“His room's this way,” she said quietly, leading me down the hall without asking questions.
I followed her into a small bedroom that was somehow both cluttered and organized, clothes piled on a chair but books stacked neatly on shelves. She pulled back the covers on his bed, and I laid him down as gently as I could. He mumbled in protest but didn't wake, just curled onto his side and went still.
Talia pulled the blanket over him and then jerked her head toward the door, clearly wanting to talk outside. I followed herinto the hallway and watched her close Soren's door with the kind of care that suggested she'd done this before.
“How drunk was he?” she asked, keeping her voice low.
“Pretty drunk.
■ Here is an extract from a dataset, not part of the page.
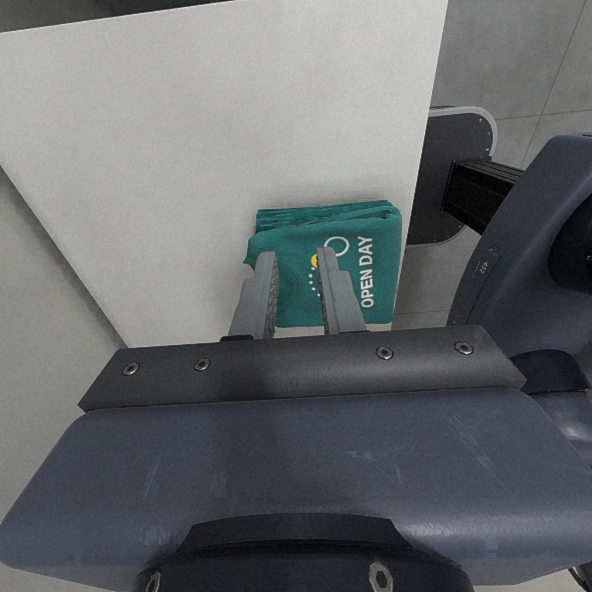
Called me from a club, said he wanted me to meet him there.” I leaned against the wall because standing still felt impossible.
“The drinking's been a problem for a while.” She said it flatly, without emotion, just stating a fact. “It gets worse when he's overwhelmed or stressed or dealing with our parents.”
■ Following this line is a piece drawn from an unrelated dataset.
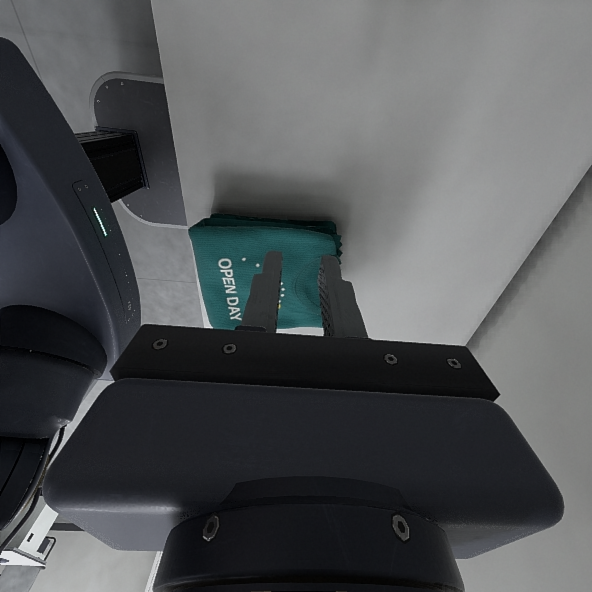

“How often does this happen?”
“Often enough that I know what it looks like.” She crossed her arms and met my eyes with an expression that was equal parts exhaustion and warning.
I felt my chest tighten with anger and worry and too many other things to name. “What can I do?”
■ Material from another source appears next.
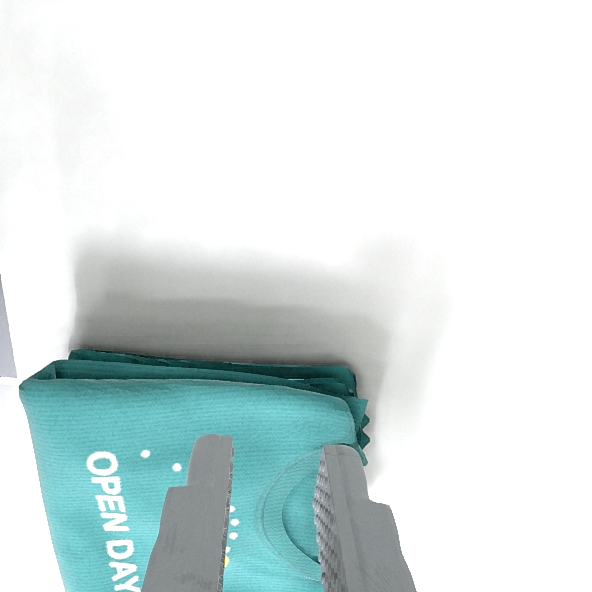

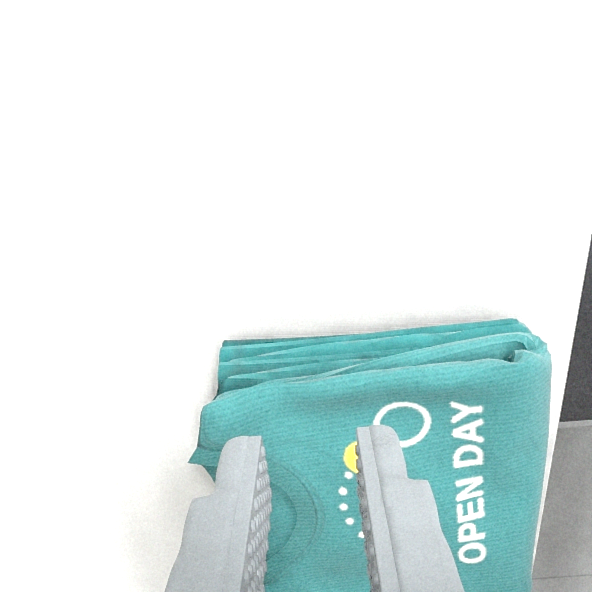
“Be there. Don't let him disappear into his head. Call him on his bullshit when he tries to pretend he's fine.” She paused, and I could see her weighing how much to say. “And don't make promises you can't keep. He's already been abandoned by too many people who said they cared.”
“I'm not going anywhere.”
“Good.” She studied me for a long moment, and I got the distinct impression I was being evaluated. “He talks about you sometimes. Not a lot, but enough that I know you matter. Don't fuck that up.”
“I won't.”
She nodded once, apparently satisfied, and disappeared back into her room. I stood there in the hallway for a few minutes longer, staring at Soren's closed door and trying to process everything that had just happened.
CHAPTER TWELVE
midnight blues
ROOK
Sleep was not happening.
I'd been lying in the dark for the better part of an hour with the ceiling doing nothing useful above me and my body doing the opposite of what I needed it to do, which was shut down. My brain had other plans. My brain had apparently decided that the hours between two and four in the morning were the ideal time to replay everything that had happened in that club in precise and excruciating detail, starting from the moment I'd walked through the door and found him leaning against the bar looking like a disaster I'd been heading toward my whole life.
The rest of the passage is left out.